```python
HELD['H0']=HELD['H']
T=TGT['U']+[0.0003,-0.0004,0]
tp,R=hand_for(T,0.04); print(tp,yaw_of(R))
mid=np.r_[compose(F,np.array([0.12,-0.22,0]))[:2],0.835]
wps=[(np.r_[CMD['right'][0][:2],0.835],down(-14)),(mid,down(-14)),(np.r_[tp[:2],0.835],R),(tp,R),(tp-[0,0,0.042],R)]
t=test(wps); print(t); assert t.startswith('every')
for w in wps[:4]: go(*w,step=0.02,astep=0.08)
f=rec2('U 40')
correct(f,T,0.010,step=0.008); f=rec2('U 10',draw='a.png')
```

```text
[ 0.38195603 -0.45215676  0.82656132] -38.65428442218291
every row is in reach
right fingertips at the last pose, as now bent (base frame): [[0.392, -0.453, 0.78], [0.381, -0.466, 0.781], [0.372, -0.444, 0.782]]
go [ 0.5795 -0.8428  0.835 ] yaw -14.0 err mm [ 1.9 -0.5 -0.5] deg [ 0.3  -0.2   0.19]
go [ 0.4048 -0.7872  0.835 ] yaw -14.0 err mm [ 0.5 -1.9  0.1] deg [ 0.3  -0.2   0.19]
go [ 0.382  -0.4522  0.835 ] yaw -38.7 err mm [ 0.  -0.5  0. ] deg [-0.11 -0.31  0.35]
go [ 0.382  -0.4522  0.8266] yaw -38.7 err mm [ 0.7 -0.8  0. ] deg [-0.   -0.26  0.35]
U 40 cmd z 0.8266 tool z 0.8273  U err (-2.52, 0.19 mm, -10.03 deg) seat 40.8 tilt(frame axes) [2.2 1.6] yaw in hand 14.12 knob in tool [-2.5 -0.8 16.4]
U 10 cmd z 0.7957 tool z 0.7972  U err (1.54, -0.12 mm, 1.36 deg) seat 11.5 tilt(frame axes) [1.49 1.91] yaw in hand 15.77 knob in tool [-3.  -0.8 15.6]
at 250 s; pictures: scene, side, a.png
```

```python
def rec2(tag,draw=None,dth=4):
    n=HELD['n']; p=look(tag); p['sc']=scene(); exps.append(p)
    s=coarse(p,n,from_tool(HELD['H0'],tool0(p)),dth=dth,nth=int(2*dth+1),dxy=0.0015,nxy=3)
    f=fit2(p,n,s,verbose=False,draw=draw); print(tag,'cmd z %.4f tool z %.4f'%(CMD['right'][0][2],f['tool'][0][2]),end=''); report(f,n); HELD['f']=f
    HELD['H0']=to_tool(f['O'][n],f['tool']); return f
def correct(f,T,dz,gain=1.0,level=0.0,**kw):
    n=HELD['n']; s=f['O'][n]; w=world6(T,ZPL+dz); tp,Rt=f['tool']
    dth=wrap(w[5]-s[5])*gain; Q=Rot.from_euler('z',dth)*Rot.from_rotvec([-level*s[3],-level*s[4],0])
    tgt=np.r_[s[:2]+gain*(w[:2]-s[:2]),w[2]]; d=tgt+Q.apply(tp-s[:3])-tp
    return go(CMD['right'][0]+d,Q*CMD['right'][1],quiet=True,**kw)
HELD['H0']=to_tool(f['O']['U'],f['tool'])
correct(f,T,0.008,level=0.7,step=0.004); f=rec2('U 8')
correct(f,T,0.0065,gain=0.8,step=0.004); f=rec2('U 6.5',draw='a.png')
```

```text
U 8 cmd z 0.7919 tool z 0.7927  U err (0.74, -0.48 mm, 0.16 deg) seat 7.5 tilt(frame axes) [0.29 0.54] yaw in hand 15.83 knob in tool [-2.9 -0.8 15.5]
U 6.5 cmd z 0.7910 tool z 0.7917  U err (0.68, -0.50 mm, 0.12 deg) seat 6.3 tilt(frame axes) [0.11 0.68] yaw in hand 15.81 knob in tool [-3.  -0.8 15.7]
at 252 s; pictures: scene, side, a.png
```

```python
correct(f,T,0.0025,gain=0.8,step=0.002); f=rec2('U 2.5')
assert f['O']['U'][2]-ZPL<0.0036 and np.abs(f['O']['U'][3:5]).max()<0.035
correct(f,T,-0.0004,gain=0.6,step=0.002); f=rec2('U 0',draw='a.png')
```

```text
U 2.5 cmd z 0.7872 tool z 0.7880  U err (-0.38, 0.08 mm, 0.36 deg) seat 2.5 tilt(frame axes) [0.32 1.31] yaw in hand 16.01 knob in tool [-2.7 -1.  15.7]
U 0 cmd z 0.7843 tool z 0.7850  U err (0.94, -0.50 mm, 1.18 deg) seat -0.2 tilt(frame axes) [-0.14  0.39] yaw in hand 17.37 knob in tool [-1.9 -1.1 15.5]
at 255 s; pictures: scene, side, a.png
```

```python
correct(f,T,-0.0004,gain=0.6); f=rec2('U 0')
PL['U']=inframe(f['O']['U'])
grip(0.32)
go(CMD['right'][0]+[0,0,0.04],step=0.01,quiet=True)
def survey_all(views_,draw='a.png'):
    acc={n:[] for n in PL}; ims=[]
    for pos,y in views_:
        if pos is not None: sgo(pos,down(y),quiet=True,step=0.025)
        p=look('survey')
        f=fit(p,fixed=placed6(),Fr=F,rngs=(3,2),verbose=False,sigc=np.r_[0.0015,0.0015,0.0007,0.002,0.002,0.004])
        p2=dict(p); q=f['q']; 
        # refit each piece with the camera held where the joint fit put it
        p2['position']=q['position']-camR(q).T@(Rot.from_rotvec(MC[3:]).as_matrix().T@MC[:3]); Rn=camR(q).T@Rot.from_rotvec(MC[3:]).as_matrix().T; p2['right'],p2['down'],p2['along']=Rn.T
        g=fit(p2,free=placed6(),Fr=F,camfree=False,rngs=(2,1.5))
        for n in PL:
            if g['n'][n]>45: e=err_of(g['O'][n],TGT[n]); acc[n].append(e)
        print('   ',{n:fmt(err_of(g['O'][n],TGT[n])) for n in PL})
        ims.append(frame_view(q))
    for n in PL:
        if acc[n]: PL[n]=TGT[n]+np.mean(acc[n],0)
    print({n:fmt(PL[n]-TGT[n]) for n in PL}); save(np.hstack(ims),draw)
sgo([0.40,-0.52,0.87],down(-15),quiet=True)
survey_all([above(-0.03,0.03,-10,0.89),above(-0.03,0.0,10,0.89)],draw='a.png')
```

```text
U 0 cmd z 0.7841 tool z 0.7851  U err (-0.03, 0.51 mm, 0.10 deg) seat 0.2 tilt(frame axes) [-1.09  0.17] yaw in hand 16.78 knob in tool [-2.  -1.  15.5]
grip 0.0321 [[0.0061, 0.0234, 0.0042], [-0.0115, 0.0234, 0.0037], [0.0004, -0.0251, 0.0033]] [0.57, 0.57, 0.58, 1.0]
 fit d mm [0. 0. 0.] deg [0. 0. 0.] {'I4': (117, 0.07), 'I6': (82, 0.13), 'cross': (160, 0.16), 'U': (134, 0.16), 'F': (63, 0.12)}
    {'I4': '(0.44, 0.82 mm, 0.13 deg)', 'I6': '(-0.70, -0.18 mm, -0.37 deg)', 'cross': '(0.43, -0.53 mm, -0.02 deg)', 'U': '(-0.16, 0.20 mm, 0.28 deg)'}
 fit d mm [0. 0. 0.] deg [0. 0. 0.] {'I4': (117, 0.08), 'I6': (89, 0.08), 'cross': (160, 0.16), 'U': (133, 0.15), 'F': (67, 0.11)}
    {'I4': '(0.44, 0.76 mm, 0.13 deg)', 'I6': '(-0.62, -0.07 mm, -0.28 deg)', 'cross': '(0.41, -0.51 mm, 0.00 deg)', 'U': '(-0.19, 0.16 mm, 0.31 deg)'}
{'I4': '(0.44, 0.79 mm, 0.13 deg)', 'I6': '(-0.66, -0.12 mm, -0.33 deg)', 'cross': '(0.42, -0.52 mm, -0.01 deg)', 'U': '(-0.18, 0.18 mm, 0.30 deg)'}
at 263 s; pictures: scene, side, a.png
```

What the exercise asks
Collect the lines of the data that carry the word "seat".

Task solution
U 40 cmd z 0.8266 tool z 0.8273  U err (-2.52, 0.19 mm, -10.03 deg) seat 40.8 tilt(frame axes) [2.2 1.6] yaw in hand 14.12 knob in tool [-2.5 -0.8 16.4]
U 10 cmd z 0.7957 tool z 0.7972  U err (1.54, -0.12 mm, 1.36 deg) seat 11.5 tilt(frame axes) [1.49 1.91] yaw in hand 15.77 knob in tool [-3.  -0.8 15.6]
U 8 cmd z 0.7919 tool z 0.7927  U err (0.74, -0.48 mm, 0.16 deg) seat 7.5 tilt(frame axes) [0.29 0.54] yaw in hand 15.83 knob in tool [-2.9 -0.8 15.5]
U 6.5 cmd z 0.7910 tool z 0.7917  U err (0.68, -0.50 mm, 0.12 deg) seat 6.3 tilt(frame axes) [0.11 0.68] yaw in hand 15.81 knob in tool [-3.  -0.8 15.7]
U 2.5 cmd z 0.7872 tool z 0.7880  U err (-0.38, 0.08 mm, 0.36 deg) seat 2.5 tilt(frame axes) [0.32 1.31] yaw in hand 16.01 knob in tool [-2.7 -1.  15.7]
U 0 cmd z 0.7843 tool z 0.7850  U err (0.94, -0.50 mm, 1.18 deg) seat -0.2 tilt(frame axes) [-0.14  0.39] yaw in hand 17.37 knob in tool [-1.9 -1.1 15.5]
U 0 cmd z 0.7841 tool z 0.7851  U err (-0.03, 0.51 mm, 0.10 deg) seat 0.2 tilt(frame axes) [-1.09  0.17] yaw in hand 16.78 knob in tool [-2.  -1.  15.5]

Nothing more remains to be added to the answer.